20 days ago, I was typing a blog post on the same computer I sit at now, wondering what I would have to say on my second entry as this adventure comes to a close.

At two this morning, my A-watch friends and I set the Jib Tops’l, which involved going out on the bowsprit (the netting that extends out in front of the ship above the ocean) in pitch dark and four foot swells. Thanks the Junior Watch Officer (JWO) phase we are in, we had to develop and execute the plan for setting the sail independently (although our Mates are always there to supervise and intervene in case we get ourselves into a pickle).

If you had asked the Emily of 20 days ago whether or not she thought she would be/could be doing that, she would have said no. She was daunted by life aboard ship in the open ocean and how difficult basic tasks such as walking and showering can be before you find your sea legs. If I could tell that Emily a few things, it would be that seasickness abates, the ability to balance is mostly regained, and you will grow to appreciate the moments that make you doubt your ability to persevere.

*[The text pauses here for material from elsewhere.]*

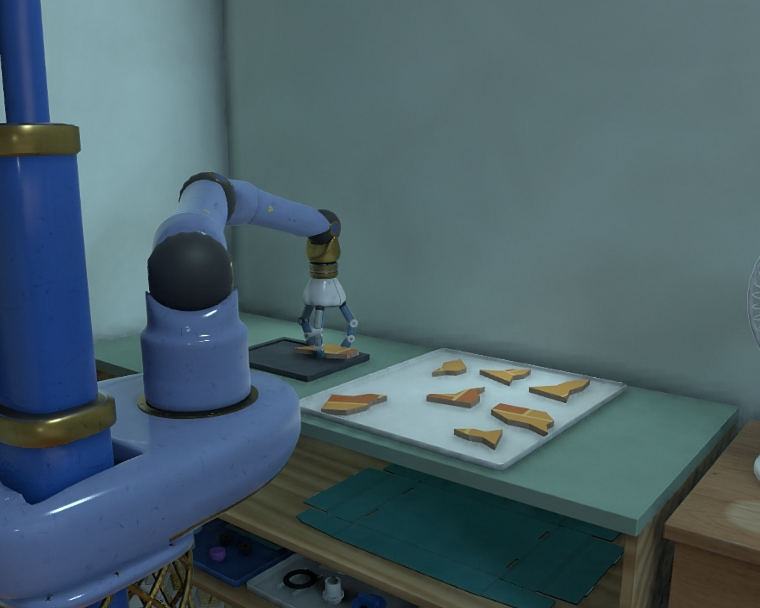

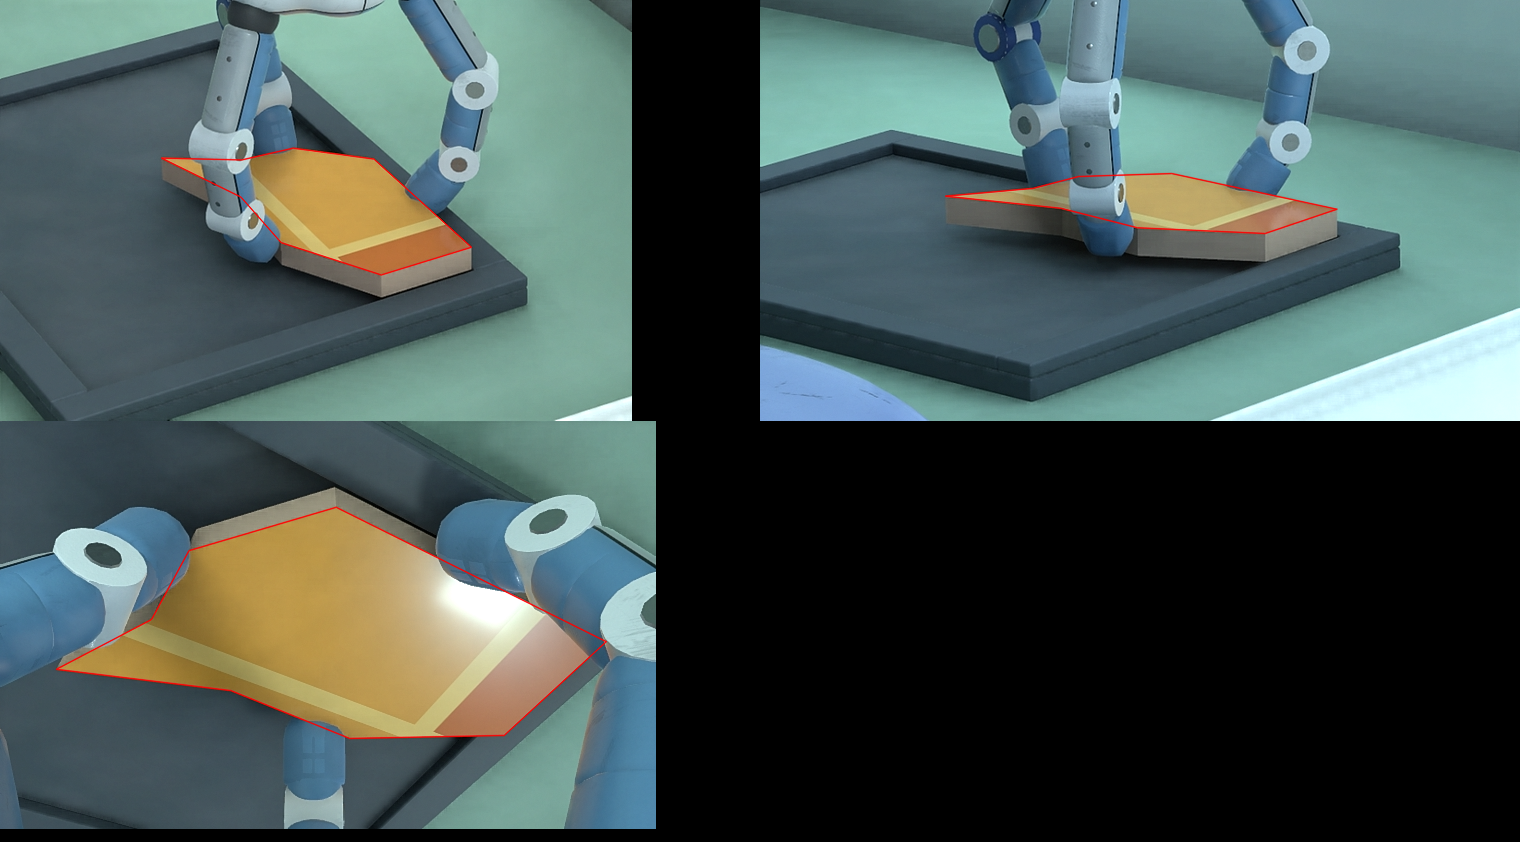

Sailing across the Pacific is really a testament to the adage "it takes a village". There’s no way we could do it without each other. Over the course of this trip, we’ve built a wonderful community. While we may all be different in many ways, everyone brings something special to the table. I will forever cherish the memories of hot cocoa after dawn watch, singing sea shanties at the helm, having long conversations over buckets of  "zoop soup" using the "watch-brain" to piece together complicated sail-handing maneuvers, turning ship-wide clean-up into a musical medley, playing card games late into the night, and many other moments.

The lack of sleep, state of perpetual sunburn, and homesickness (all common conditions aboard) haven’t abated since I set foot on the Seamans, and yet no matter how excited I am to get home, to see the people I love, and finally do laundry with a machine (not scrubbing it over a washboard like an 18th century maid), I am also terribly sad that this time is coming to an end. I am so grateful for the knowledge I have had the privilege of learning and the experiences I’ve had in a very unique environment, both academically and personally. This trip has left me in awe of the world and invigorated to make changes to combat the challenges it faces.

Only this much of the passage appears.